Ce sont ces paroles qui changent nos perceptions, changent notre vision du monde, brisent les préjugés et bouleversent nos principes. Ce sont ces lettres, qui deviennent des mots, des mots qui deviennent des phrases et des phrases qui deviennent des histoires. Des histoires comme celles-là, qui peuvent changer les discours banals et l’indifférence de personnes et de groupes face à des réalités qu’ils ne connaissent pas. Si ces histoires de vie et ces témoignages si forts peuvent être entendus, écoutés attentivement et à la fois être vécus, notre regard change, notre vision change et de là, des actes prennent forme.

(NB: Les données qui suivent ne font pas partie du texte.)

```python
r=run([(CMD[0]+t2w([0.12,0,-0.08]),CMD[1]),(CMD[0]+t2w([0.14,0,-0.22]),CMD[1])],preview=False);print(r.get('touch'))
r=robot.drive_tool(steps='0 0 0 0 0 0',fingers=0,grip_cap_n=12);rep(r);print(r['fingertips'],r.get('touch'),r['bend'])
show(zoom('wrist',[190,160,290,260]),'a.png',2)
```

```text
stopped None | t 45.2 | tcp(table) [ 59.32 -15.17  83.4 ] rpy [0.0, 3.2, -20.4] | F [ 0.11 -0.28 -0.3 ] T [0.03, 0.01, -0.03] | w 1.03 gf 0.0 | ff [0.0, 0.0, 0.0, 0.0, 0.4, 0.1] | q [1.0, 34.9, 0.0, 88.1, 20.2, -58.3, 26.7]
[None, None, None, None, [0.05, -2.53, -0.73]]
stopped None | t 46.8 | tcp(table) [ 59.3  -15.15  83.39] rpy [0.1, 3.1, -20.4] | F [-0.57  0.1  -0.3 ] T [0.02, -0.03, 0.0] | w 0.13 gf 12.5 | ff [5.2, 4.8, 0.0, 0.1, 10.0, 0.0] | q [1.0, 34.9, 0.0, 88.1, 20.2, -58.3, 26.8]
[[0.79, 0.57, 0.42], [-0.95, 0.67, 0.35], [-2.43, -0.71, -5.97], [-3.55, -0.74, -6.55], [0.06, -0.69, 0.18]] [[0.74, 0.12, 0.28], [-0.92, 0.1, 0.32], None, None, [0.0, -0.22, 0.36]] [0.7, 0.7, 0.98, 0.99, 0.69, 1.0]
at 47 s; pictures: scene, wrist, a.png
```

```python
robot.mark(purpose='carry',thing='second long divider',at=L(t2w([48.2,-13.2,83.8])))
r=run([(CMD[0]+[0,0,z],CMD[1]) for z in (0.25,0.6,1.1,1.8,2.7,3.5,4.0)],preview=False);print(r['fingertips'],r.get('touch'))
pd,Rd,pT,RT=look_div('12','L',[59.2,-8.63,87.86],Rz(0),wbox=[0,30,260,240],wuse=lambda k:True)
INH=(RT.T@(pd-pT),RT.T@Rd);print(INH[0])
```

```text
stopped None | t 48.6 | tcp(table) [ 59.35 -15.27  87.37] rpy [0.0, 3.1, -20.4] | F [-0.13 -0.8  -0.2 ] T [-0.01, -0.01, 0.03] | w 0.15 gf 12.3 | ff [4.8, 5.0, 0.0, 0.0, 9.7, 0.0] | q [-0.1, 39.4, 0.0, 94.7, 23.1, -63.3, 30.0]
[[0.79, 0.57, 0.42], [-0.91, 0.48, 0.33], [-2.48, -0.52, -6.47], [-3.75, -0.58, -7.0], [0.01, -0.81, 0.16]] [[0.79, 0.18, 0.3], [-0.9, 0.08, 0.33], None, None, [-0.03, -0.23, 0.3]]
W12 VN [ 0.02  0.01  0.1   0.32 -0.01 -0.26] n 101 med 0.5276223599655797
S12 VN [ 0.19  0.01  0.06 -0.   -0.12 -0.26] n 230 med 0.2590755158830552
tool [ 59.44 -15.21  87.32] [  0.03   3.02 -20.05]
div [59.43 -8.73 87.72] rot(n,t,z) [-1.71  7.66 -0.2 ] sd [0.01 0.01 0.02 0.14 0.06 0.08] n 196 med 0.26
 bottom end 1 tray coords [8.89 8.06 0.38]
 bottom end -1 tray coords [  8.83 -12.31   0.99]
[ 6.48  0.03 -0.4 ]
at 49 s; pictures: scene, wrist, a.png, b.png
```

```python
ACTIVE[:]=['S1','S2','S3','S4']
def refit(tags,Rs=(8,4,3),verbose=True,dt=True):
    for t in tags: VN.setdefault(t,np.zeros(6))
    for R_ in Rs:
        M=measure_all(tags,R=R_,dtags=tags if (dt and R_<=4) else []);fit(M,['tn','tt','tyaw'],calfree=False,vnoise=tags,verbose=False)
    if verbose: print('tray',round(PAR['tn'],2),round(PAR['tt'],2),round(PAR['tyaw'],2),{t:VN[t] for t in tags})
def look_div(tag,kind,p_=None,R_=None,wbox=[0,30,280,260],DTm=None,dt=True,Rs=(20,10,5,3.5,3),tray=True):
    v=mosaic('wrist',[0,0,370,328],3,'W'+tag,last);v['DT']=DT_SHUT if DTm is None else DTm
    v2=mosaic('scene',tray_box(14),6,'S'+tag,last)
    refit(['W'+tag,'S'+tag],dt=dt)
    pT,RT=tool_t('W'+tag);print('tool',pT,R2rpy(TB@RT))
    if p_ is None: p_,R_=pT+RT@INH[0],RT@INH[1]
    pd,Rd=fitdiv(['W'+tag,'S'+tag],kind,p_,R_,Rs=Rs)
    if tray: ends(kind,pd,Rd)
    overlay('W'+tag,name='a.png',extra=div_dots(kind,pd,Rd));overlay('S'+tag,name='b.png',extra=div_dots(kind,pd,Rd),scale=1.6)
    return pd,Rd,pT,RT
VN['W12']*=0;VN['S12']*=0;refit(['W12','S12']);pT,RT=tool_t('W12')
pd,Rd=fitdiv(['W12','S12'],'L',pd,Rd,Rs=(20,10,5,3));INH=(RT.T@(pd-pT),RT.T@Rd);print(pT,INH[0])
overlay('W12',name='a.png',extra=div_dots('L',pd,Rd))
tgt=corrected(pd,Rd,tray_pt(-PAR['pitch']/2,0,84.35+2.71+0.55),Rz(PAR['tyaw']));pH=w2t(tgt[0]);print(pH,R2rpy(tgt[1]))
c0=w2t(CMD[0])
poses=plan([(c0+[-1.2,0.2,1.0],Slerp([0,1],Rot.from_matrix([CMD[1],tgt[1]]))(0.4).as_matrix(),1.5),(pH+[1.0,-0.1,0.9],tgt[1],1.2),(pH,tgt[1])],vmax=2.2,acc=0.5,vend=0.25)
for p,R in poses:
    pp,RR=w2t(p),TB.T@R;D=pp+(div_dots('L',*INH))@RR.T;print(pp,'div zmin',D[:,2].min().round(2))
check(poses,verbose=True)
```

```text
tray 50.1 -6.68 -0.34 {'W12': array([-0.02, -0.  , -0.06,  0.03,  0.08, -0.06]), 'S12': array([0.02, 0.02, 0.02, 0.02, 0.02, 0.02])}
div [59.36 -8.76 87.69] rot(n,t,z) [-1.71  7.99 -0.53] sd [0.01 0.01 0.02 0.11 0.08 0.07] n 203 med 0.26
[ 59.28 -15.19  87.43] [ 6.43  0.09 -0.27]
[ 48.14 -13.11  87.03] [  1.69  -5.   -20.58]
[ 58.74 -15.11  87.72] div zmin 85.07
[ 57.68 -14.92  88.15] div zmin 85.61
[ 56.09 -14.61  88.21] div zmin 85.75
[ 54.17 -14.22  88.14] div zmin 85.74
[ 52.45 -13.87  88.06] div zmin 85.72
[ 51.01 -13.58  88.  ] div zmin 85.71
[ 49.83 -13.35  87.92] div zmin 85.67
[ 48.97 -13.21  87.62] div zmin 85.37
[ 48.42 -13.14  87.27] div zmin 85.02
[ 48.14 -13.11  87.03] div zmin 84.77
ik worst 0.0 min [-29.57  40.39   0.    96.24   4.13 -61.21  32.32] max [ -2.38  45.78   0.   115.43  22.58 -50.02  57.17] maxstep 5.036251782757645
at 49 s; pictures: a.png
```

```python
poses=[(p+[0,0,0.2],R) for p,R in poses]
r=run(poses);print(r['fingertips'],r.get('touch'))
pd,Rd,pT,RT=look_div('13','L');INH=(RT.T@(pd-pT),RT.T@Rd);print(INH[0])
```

Le carburant de la rencontre

Si différentes têtes et différentes visions peuvent se rencontrer et partager sur ce qu’elles vivent dans leur quotidien, beaucoup de choses pertinentes peuvent ressortir d’une simple conversation. ATD Quart Monde propulse les gens dans cette démarche. Une démarche qui tend vers la rencontre de l’autre, l’ouverture, la recherche et la curiosité de l’autre. ATD Quart Monde est bel et bien la fusée que cette dame dessinait. Une fusée prête au décollage, propulsée uniquement par le carburant de tous ces individus qui se rassemblent ; la fusée n’est qu’un prétexte pour que des gens se mobilisent par eux-mêmes, sur la base de leurs propres idées et de leurs savoirs. Un savoir unique que chacun porte. Certains sont enfouis depuis des années, d’autres sont brûlants et ne cherchent qu’à se partager. C’est ce clash qui permet de formuler de nouvelles idées, de nouvelles manières de voir notre monde, en faisant émerger de nouveaux regards et de nouveaux principes.

Marc-Émile Dumont-Poulin

Québécois, âgé de 24 ans, Marc-Émile Dumont Poulin a rejoint depuis quelques mois le volontariat d’ATD Quart Monde.